4.4. Best cutoff point, sensitivity and specificity of CPAx-Chi
Typically, evaluation of diagnostic performance is based on the ROC curve and AUC. If the AUC of a certain scale is 1, then it is considered to be a “perfect” diagnostic tool, but the perfect tool does not exist in the real world. Hence, if the AUC of one scale ranges from 0.85 to 0.95, then the measurement effect of the scale is very good. If the AUC of one scale ranges from 0.5 to 0.7, then the measurement effect of the scale is considered to be undesirable. If the AUC of one scale is 0.5, then the measurement effect of the scale is barely functional[29–31]. Our experts regarded an MRC-Score ≤ 48 as the standard to diagnose ICU-AW. First, some studies have demonstrated the value of diagnostic ICU-AW using the Barthel Index, grip strength, ICU Mobility Scale, de Morton Mobility Index, and the Physical Function Intensive Care Test using MRC-Score ≤ 48 as the standard. Second, the best cutoff point, sensitivity and specificity of neuromuscular ultrasound, electrophysiological recordings, electromyography, and other objective diagnostic methods used to diagnose ICU-AW have been verified using MRC-Score ≤ 48 as the criterion[23,37−39]. Third, scholars have constructed several models of early prediction of ICU-AW by taking MRC-Score ≤ 48 as a diagnostic criterion[40–42]. In the present study, the best cutoff point for the diagnosis of ICU-AW with CPAx-Chi was 31 points. This was verified by taking MRC-Score ≤ 48 as the criterion, and the sensitivity and specificity were good.
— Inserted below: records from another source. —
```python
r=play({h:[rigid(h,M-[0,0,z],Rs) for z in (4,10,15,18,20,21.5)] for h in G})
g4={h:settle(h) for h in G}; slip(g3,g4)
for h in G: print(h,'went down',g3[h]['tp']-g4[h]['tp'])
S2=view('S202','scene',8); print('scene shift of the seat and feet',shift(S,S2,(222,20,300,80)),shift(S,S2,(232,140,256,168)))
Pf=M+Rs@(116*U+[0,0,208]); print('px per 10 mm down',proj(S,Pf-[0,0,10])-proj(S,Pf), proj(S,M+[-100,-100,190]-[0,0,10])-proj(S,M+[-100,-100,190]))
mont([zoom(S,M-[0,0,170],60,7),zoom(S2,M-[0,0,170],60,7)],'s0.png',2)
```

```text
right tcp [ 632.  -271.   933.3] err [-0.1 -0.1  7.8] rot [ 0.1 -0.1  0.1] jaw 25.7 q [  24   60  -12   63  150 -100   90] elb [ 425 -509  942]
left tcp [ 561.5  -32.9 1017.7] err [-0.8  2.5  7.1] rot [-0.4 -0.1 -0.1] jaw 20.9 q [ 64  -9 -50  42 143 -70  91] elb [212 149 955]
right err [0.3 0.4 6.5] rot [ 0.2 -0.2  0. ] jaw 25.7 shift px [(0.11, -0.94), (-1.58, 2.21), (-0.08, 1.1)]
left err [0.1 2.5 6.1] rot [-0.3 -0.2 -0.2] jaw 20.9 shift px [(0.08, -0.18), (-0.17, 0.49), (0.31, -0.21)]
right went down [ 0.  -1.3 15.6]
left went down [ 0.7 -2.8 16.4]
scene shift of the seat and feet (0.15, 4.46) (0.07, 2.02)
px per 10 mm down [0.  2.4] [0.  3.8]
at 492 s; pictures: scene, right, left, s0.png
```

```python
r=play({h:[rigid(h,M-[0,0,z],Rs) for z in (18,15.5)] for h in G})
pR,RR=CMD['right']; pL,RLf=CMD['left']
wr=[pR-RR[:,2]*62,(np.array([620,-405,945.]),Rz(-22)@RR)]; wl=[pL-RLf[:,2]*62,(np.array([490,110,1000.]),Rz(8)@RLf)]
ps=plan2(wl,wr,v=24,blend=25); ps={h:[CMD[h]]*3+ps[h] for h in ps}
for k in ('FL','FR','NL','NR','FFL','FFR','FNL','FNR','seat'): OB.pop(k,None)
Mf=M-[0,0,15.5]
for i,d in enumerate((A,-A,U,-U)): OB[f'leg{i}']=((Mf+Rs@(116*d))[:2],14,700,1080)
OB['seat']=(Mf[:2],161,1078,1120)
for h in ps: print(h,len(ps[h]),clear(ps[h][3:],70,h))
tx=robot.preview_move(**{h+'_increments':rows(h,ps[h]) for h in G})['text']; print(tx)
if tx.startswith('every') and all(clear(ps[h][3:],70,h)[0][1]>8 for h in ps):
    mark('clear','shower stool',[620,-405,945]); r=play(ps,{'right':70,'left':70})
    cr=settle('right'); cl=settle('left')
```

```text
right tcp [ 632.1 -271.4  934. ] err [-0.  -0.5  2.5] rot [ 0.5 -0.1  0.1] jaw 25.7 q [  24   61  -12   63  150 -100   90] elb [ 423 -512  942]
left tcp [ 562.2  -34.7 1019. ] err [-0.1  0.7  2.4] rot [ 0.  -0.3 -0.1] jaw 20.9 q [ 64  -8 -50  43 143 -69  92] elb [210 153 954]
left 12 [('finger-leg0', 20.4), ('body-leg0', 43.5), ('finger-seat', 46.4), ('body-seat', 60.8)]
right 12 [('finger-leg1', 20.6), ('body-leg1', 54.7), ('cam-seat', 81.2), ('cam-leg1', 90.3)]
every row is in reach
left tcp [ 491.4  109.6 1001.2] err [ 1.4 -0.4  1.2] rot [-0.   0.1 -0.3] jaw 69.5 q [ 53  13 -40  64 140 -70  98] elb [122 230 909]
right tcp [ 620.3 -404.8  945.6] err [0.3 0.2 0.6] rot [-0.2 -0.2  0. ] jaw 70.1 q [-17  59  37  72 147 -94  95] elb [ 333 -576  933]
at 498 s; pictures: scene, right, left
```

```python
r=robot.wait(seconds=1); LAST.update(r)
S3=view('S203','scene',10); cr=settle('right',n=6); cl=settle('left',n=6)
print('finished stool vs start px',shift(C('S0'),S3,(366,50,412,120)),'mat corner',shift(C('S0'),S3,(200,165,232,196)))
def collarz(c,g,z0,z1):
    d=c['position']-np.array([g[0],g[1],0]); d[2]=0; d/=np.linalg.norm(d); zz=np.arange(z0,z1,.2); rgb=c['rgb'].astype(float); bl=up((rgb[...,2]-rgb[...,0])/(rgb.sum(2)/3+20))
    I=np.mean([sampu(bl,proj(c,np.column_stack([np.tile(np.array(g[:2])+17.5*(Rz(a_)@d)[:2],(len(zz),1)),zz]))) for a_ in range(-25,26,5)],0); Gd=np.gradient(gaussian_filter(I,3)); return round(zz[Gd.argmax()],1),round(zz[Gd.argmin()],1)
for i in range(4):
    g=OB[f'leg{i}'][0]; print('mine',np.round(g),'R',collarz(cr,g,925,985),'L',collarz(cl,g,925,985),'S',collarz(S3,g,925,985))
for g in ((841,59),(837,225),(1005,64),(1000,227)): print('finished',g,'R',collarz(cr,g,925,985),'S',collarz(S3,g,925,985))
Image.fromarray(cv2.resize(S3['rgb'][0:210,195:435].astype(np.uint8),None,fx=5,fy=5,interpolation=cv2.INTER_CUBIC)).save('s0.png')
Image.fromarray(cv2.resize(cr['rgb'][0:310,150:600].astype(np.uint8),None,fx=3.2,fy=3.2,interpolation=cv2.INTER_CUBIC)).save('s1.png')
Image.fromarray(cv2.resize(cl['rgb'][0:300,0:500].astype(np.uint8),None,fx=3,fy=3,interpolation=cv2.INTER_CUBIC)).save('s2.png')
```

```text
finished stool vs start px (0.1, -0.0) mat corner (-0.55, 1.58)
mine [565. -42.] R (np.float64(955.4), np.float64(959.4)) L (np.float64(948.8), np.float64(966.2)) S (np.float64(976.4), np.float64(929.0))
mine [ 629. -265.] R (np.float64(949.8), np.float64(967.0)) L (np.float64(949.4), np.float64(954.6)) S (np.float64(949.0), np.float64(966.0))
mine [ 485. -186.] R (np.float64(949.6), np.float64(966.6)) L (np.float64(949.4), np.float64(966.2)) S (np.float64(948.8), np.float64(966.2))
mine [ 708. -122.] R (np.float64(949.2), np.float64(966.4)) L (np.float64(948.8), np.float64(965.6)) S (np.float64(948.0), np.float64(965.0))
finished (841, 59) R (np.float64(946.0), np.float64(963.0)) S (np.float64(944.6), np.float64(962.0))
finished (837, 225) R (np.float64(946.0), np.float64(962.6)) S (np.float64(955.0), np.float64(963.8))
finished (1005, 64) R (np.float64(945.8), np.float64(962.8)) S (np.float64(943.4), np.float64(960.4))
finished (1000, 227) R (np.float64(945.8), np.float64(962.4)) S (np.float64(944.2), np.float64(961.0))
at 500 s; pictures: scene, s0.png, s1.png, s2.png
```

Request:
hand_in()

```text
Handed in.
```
The kappa statistic quantifies inter-rater reliability for ordinal and nominal measures. In general, a kappa value between 0.40 and 0.60 indicates “moderate” agreement, 0.61 and 0.80 denotes “substantial” agreement, and > 0.81 reflects “excellent” agreement; a negative value for kappa represents disagreement[43–44]. The concordance of the kappa value was high when taking the MRC-Score ≤ 48 and CPAx-Chi ≤ 31 as the best cutoff points to diagnose ICU-AW for Researcher A and Researcher B.
4.5. Strengths of our study
First, two researchers assessed and collected data independently, which improved the reference value of the validation data. Second, the best cutoff point for the diagnosis of ICU-AW using CPAx-Chi was determined to be 31 points according MRC-Score ≤ 48.
4.6. Weaknesses of our study
First, our findings were limited by use of a non-randomized pool of participants chosen primarily by their availability during the study period: this may have reduced the generalizability of our findings. Second, there were specific exclusion criteria that may have stopped the potential “ceiling and floor” effects of CPAx-Chi to be tested. Therefore, to further confirm the clinical value of CPAx in assessing and diagnosing ICU-AW, it must be applied together with the MRC-Score, ultrasound, electrophysiology, and electromyography. Also, multicenter, large-sample, and randomized trials are needed to verify the best cutoff point for CPAx.